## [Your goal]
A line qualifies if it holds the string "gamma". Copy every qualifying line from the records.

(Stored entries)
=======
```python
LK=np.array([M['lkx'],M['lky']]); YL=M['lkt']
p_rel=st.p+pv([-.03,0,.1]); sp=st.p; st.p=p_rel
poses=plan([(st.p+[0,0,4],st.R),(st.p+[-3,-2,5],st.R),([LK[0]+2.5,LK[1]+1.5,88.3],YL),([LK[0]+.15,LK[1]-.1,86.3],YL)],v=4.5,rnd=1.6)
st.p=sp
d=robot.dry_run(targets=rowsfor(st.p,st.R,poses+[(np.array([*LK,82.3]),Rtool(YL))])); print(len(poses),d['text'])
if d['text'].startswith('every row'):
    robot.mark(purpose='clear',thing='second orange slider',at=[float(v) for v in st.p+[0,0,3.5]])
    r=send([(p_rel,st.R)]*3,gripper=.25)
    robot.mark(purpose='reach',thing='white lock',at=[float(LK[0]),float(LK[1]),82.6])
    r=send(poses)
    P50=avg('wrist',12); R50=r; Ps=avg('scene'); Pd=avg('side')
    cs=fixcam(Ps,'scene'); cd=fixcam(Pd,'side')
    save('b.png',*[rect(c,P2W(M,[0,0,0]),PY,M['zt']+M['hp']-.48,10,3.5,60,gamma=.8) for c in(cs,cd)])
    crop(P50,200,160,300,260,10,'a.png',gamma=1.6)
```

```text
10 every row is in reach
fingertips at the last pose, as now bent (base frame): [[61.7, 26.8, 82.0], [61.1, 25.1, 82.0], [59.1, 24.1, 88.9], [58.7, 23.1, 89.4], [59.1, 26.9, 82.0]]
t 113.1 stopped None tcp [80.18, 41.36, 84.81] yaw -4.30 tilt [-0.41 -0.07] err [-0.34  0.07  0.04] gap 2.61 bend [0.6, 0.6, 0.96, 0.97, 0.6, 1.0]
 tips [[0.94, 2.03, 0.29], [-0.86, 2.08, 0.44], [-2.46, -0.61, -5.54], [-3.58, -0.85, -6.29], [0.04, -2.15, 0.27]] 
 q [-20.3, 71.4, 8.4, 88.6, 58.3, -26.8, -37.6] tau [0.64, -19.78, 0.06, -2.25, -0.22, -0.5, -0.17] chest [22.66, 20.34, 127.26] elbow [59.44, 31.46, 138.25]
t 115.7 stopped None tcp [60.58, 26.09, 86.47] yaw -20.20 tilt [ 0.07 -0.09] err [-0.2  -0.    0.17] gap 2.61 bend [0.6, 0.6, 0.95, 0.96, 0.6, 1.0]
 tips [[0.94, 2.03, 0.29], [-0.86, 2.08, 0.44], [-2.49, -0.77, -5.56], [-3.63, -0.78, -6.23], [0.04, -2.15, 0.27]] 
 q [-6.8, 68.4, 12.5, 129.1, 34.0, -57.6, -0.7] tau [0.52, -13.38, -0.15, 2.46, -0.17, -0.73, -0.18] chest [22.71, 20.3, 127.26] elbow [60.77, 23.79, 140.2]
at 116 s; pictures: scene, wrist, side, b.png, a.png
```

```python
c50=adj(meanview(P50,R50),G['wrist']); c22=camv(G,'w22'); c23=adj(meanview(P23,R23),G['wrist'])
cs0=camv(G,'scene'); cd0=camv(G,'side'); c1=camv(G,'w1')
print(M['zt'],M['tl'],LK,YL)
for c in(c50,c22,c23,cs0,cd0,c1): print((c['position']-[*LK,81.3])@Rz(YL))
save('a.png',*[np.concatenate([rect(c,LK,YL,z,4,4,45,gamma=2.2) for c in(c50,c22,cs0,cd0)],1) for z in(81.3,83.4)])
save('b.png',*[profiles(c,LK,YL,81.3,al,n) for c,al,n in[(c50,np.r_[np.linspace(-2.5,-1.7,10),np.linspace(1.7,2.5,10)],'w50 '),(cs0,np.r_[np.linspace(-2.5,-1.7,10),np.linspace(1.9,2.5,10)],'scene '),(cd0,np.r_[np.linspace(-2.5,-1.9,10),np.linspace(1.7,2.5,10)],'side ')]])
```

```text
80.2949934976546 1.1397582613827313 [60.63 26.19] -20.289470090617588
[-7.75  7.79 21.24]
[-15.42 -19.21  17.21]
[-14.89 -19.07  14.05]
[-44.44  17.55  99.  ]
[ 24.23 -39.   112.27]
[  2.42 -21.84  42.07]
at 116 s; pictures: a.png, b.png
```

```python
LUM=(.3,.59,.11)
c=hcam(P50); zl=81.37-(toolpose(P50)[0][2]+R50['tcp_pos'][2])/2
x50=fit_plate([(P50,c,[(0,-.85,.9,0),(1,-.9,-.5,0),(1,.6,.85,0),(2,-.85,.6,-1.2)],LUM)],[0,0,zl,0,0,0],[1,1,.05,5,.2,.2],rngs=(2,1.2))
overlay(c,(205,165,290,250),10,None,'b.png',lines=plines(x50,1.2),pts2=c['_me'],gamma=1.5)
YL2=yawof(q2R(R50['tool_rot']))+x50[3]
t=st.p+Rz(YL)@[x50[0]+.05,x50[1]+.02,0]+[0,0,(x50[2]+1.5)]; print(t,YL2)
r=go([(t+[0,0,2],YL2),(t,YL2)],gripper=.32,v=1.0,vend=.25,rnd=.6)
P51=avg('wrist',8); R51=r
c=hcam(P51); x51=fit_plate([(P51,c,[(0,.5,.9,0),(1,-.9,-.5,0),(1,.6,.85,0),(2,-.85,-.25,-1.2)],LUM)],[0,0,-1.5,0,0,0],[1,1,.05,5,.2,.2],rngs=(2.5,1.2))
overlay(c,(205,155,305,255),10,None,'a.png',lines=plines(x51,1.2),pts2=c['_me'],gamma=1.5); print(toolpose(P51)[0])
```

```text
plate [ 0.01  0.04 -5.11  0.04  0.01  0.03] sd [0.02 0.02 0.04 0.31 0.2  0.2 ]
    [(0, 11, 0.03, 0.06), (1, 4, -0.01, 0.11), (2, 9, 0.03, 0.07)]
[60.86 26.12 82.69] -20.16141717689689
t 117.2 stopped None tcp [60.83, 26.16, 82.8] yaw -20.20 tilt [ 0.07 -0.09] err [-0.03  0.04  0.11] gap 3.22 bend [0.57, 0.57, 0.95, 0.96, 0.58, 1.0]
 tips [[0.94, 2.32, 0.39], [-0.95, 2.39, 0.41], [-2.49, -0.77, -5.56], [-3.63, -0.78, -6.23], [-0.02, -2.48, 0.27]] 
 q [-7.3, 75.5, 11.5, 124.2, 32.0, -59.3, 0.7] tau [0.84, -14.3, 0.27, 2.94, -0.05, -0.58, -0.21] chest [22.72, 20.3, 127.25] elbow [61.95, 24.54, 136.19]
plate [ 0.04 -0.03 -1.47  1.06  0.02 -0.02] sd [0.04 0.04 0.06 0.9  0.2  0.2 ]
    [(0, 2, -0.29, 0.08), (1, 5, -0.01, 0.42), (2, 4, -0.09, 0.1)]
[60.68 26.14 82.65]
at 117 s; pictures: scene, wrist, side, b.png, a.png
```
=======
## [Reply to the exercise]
    save('b.png',*[rect(c,P2W(M,[0,0,0]),PY,M['zt']+M['hp']-.48,10,3.5,60,gamma=.8) for c in(cs,cd)])
    crop(P50,200,160,300,260,10,'a.png',gamma=1.6)
save('a.png',*[np.concatenate([rect(c,LK,YL,z,4,4,45,gamma=2.2) for c in(c50,c22,cs0,cd0)],1) for z in(81.3,83.4)])
overlay(c,(205,165,290,250),10,None,'b.png',lines=plines(x50,1.2),pts2=c['_me'],gamma=1.5)
overlay(c,(205,155,305,255),10,None,'a.png',lines=plines(x51,1.2),pts2=c['_me'],gamma=1.5); print(toolpose(P51)[0])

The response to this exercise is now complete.